From Concept to Enhancements
In September 2006, the Italian Navy introduced the concept of a virtual regional maritime domain awareness traffic center (VRMTC) to increase the sharing of information about vessel positions and movements throughout the Mediterranean. The U.S. Southern Command has built on that experience and is expanding the model to engage navies and coast guards in its area of responsibility. This effort is called the Virtual Regional Maritime Domain Awareness Traffic Center-Americas.
The EAMDA capabilities have particular importance for Southern Command initiatives and other regional domain awareness resources. Moreover, the set can extend to all regional combatant commanders.
The focus of this effort is to define an integration architecture that can be used for non-classified data sharing, and to standardize a VRMTC suite by leveraging assets already owned or developed by the U.S. government. As a first step in the process, the EAMDA identified minimum functional capabilities required for a VRMTC:
• Collaboration, file sharing, and chat
• Collecting information from other systems and sensors—for example, the Automatic Identification System and airborne and surface radars and cameras
• Fusion and analysis, including data correlation and rules-based alerting
• Dissemination of information, including Web services and geospatial information for displaying locally developed maritime pictures.
The tools that provide these capabilities must be loosely connected so they can be removed or upgraded without affecting the entire suite, while allowing expanded or new resources to be added as mission requirements change.
The Electronics of Sharing Information
The EAMDA defined a specific architecture to support the non-classified information-sharing needs of regional combatant commanders. The result is an integration platform that is flexible and scalable, and that can work with new and legacy systems or sensors. The VRMTC design (illustrated here) is based on providing services through the Smart Integration Manager Ontologically Networked (SIMON) platform. SRI International developed this for the Naval Air Systems Command in 2009-10.
SIMON allows for the flexible system integration of capabilities that may be in development, are already operational, or are governmental or commercial off-the-shelf (COTS) items. In 2010, it was operational at McDill Air Force Base, Tampa, Florida, as the system and sensor integration platform for the facility’s waterside security system.
With similar data-sharing models and standards deployed regionally, a global capability is available by linking the regions without using additional systems. Common data models and data definitions have been developed using the National Information Exchange Model-Maritime (NIEM-M). The Office of Management and Budget publication Agency Information Sharing Functional Specification (4 March 2010) requires all U.S. agencies to evaluate the NIEM as the basis for developing reference information-exchange package descriptions.
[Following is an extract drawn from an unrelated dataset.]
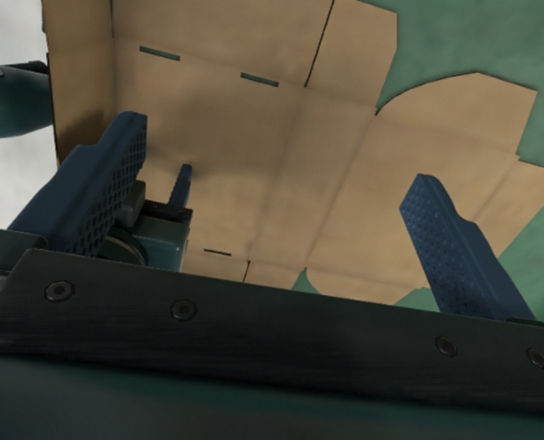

Applications for Using the Architecture
Several U.S. government tools are available to support the initial functional capabilities required in implementing an effective SIMON-based VRMTC. They include:
• All Partners Access Network, a Web tool that combines the benefits of unstructured (wikis, blogs, forums) and structured collaborations (file sharing, e-mail, chat, calendar) with the personalization of social networking. It was the technology of choice for the Transnational Information Sharing Cooperative Joint Capability Technology Demonstration.
• Maritime Safety and Security Information System, a multilateral data-sharing link used to improve maritime awareness of the Unites States and its allies and partners through the sharing of Automatic Identification System data via an Internet-based system. The data are mostly the positions of vessels.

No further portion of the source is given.